I propose two scenarios for consideration:

(i) A child hears the crying of another child and offers the distressed child a blanket or other comfort item
(ii) A child recognizes that pulling another child's hair is bad, regardless of whether or not the teacher (parents, even god) states otherwise.

**************************

In both scenarios, I concede that the child is exhibiting moral behavior, much in the same way one could exhibit altruistic BEHAVIOR without altruistic or moral intentions. However, in the first scenario, while exhibiting moral behavior, the child is simply responding the way an evolutionary mechanism has "programmed" them to do - respond to others in distress because that trait is confers reproductive advantages on members of the community.

In the second scenario, even though the child realizes that the rule has meaning beyond what an authority figure states, the child is still acting from a sense of "3rd-person-mind-reading" if you will. The child recognizes that the action it is performing would have negative effects were the same action performed on it. Basically, the child doesn't hit others because it knows that increases the chance that people will hit it back. The same behavior can be seen in chimps when they track which chimps groom other chimps and which ones neglect their fellows.

*********************

I'd actually like the leave the topic there for now because it can go a number of different ways, and I don't want to steer the conversation too much with my opening argument.

A condensed version of my argument might follow:

(1) Children are able to recognize that some rules have more clout than others.
(2) Evolutionary forces play a part in this.
(3) Self-preservation instinct and a "Do-Unto-Others" sense do as well.
(4) A necessary component to making moral judgment is motivation.
(5) Children are not aware of the motivation's source or type.
(6) Thus, children cannot make moral judgment, but CAN make the M/C distinction.
(7) Therefore, while exhibiting moral behavior, they are not morally praiseworthy for it.
Yraelz

Con

Thank you for the debate Tarzan, this should be rather interesting indeed. Furthermore thank you all voters and observers, comments are always highly appreciated. But, PLEASE, no arguments in the comment sections by spectators.

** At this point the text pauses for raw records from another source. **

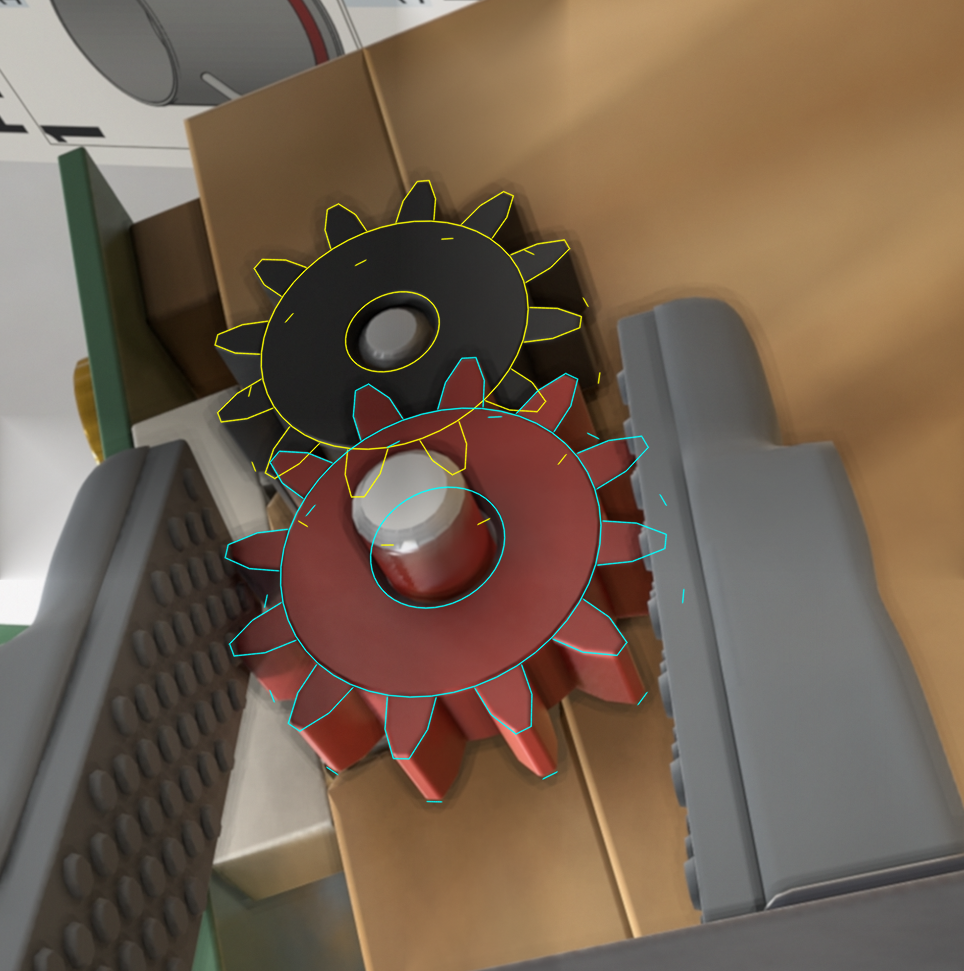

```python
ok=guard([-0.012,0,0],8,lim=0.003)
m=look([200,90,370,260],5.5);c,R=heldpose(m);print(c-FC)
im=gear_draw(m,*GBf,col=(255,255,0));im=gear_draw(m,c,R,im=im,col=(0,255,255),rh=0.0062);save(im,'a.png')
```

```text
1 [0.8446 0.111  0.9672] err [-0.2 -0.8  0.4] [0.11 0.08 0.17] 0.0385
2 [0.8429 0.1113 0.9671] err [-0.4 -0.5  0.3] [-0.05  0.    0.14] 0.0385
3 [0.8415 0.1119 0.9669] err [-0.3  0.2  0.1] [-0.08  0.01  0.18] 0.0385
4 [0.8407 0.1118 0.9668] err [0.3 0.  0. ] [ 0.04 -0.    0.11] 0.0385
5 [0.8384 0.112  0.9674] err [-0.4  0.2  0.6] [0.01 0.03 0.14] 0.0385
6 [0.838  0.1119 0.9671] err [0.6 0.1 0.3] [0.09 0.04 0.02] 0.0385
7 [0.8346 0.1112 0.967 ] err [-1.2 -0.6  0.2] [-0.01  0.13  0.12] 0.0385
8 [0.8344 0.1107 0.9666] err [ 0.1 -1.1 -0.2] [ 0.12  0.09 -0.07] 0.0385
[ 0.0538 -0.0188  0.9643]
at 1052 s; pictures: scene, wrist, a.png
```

Having said this let's do a bit of debate. The main tenants behind the majority of my opponents arguments are very well thought out indeed, however there are a few holes, and those holes will unfortunately be costing the round.

The first hole that needs to be addressed is obviously the age. My opponent decides arbitrarily in the comment section that the age for a child is circa 7. I believe there to be some fundamental problems with this arbitrary magical number of seven. I'm rather uncertain on many levels that many adults ever develop the moral distinction that my opponent speaks of. In fact I'm willing to say that many adults never do and actually in some cases go the opposite direction. It seems apparent that many adults actually base their morality very solely on what appears to be societally acceptable and in many cases my never actually think through the true morality about it.

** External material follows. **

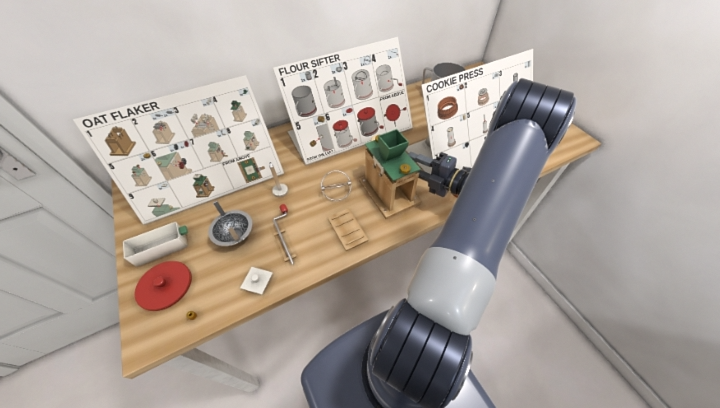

In fact if we look back through history we can see a multitude of scenarios that support this concept. For instance the church is a great method of control that lays out an entire moral doctrine. A doctrine that in many cases some never even consider. A secondary and possibly even more distinct examples comes from government in general. Government became a necessity at the point where many people never bothered to make their own moral distinctions and had to be told what to do instead.

These however a secondary points. The main problem with the resolution as stands is the line, "but are not morally praiseworthy for it." I think we can look back to both of the above scenarios and see that moral praise probably does very little for the people who do not know why they hold the morals that they do. However it does accomplish one thing, that being perpetuating the moral action in the future. At the end of this round if nothing else we're at the very least going to see this good effect from moral praise.

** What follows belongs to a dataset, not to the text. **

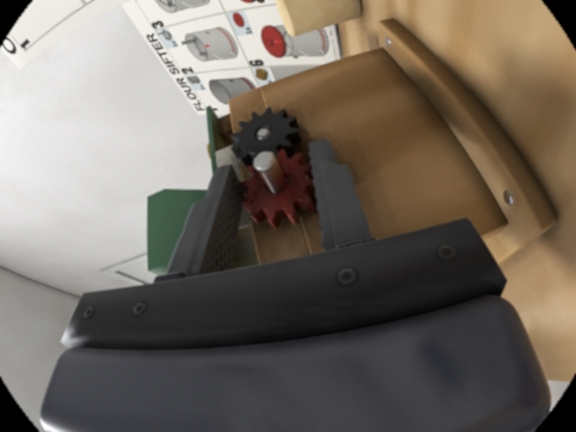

But more importantly we see severe disadvantages from a lack of moral praise. Looking specifically to my opponents two situations we have two paths that we can tread. On one hand we could stick with my opponent and say that they are not morally praiseworthy and thus never praise them. Sadly this results in the individual never knowing if their actions are moral or not. Furthermore without the information on whether their actions are moral or not they never come to a point where they can decide for themselves.

Finally though, and down the other path. If we praise a child for their moral action then at the very least we reinforce the fact that the action is moral. This allows two things. On one hand we contribute our opinion on what is moral or immoral into a given situation and allow the child multiple perspectives. But more importantly, and especially prevalent when the child doesn't agree with what we say, we see critical evaluation on the child's part. Critical evaluation of what is moral or not moral is the first step in developing the moral distinction my opponent speaks of.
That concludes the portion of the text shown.